Feigl-Deng created ToxinAlert.org to be a central repository of crowdsourced data about lead and other water contaminants. It aggregates data from the EPA and the US Geological Survey, which measures toxins in groundwater, and adds data from states and independent researchers. The portal allows anyone to order a test and have the results logged on its national risk map.

“It’s a public alert warning system,” Feigl-Ding says. “People can type in your address or zip code and it gives you all the alerts around the area.”

The goal is to give ordinary citizens the ability to hold local leaders accountable, because often, as was the case in Flint, the problem goes beyond inadequate information to a lack of political will to address the problem. A recent USA Today investigation found seven water systems in Ohio failed last year to notify the public of heightened lead levels within 60 days last as mandated by the EPA. Several more in Arizona that reported unsafe water levels to the government years before only alerted the public after USA Today began its investigation.

Michigan Attorney General Bill Schruette determined last week that local health officials' failure to alert the public to a Legionnaires' disease outbreak warrants charging them with involuntary manslaughter. He alleges that negligence led to the death of Robert Skidmore in December, 2015. “Involuntary manslaughter is a very serious crime and a very serious charge,” Schruette said during a news conference. “It holds significant gravity and weight for all involved, and I don’t take this lightly, not one bit.”

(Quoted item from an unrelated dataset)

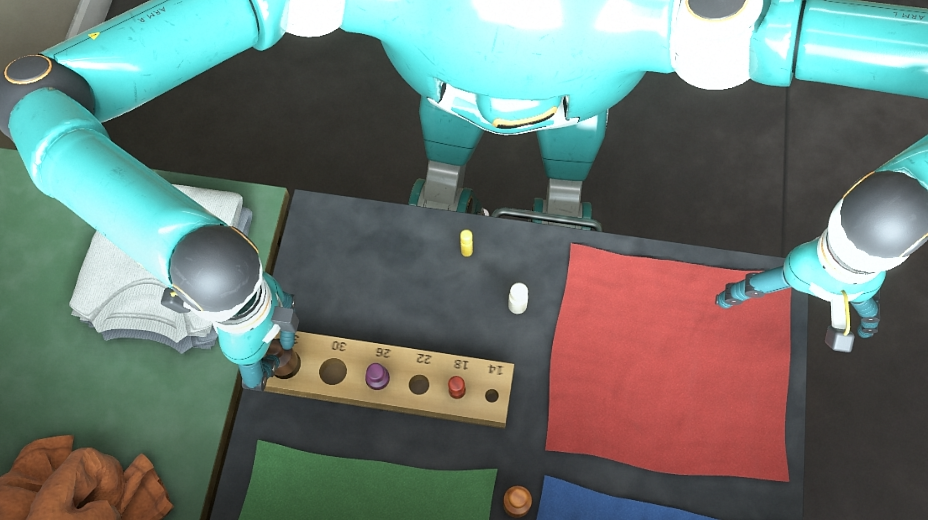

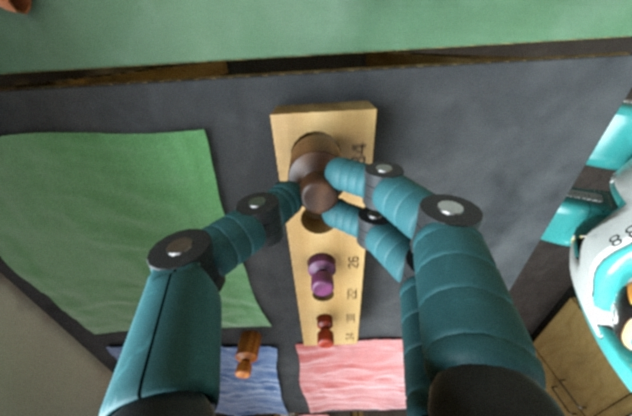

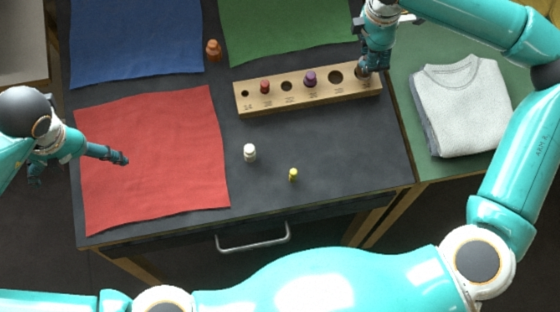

In most cases, that negligence usually comes down to a lack of resources and concerns over the cost of addressing the problems, problems that could be exacerbated by President Trump desire to cut the EPA's funding by 30 percent because federal funding helps defray the cost of testing. “If state agencies are struggling right now, what are they going to do when their budgets continue to go down?” says Lynn Thorp, national campaign director for the non-profit Clean Water Action. “That’s the gap I’m most freaked out about.”

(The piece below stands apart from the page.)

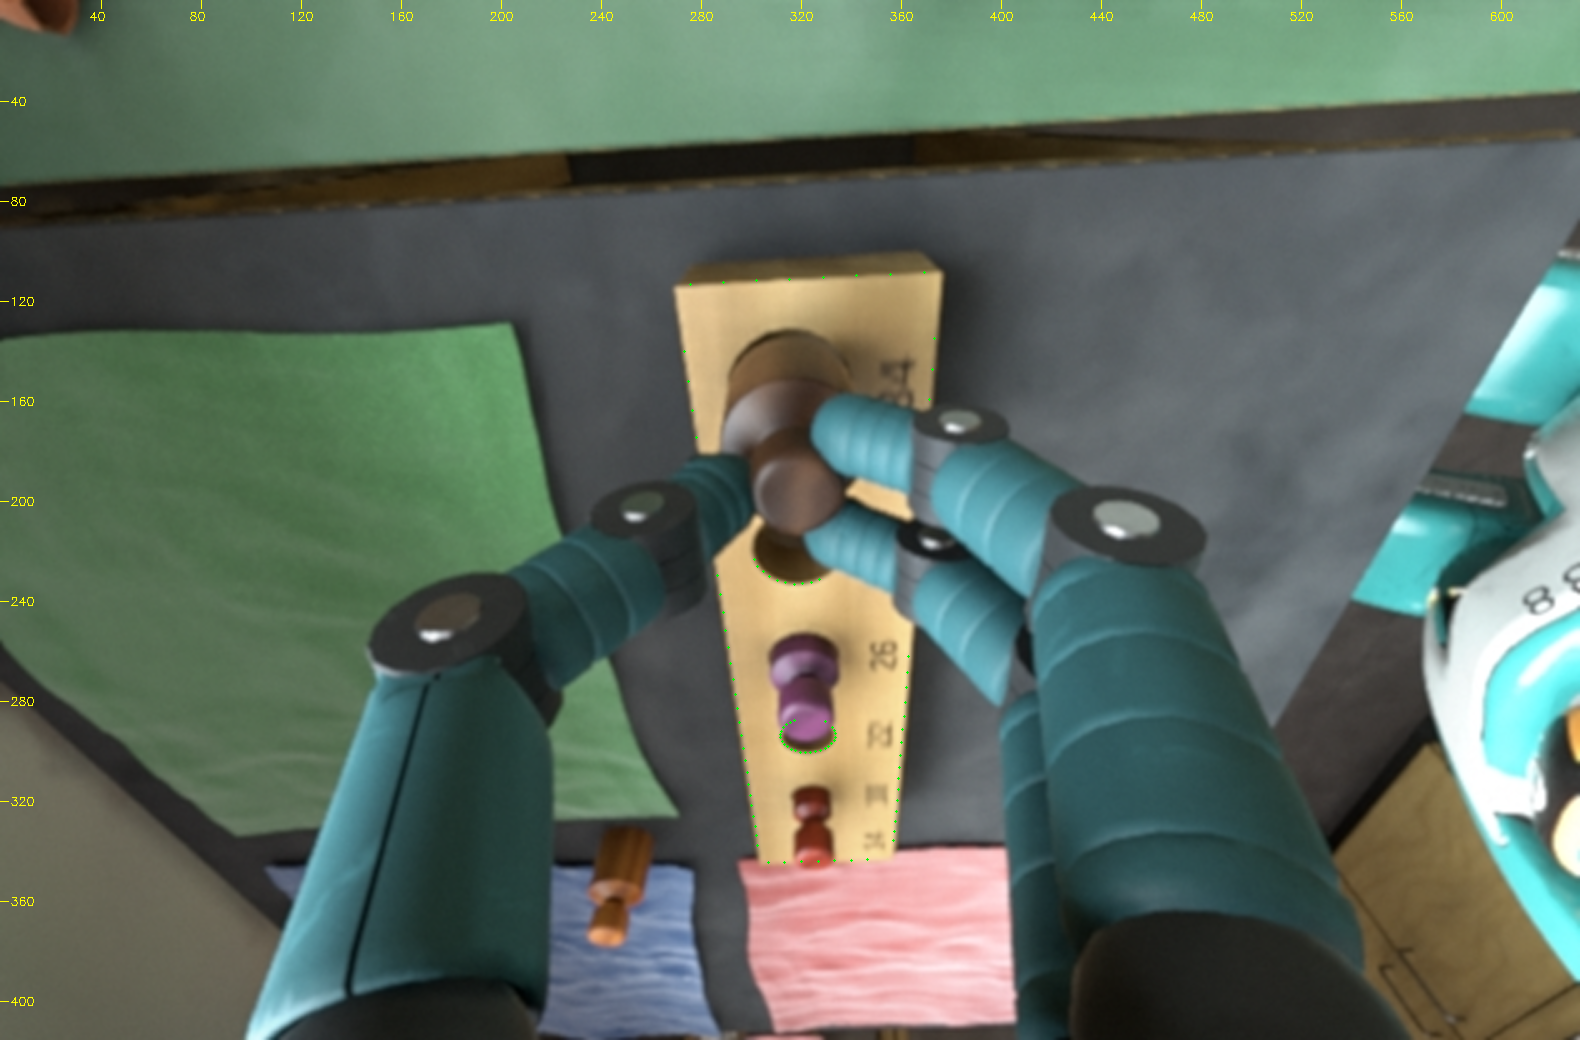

Testing water and mitigating contamination is expensive, Griffiths says, but states must consider the repercussions of poisoning an entire generation of people. Lead poisoning can cause developmental delay in children, reduced IQ levels, anemia, and hypertension in adults. “These are kids who are not going to be as smart as they would have been,” Griffiths says.

Given that, you can consider spending the money for more and better testing an investment in the future.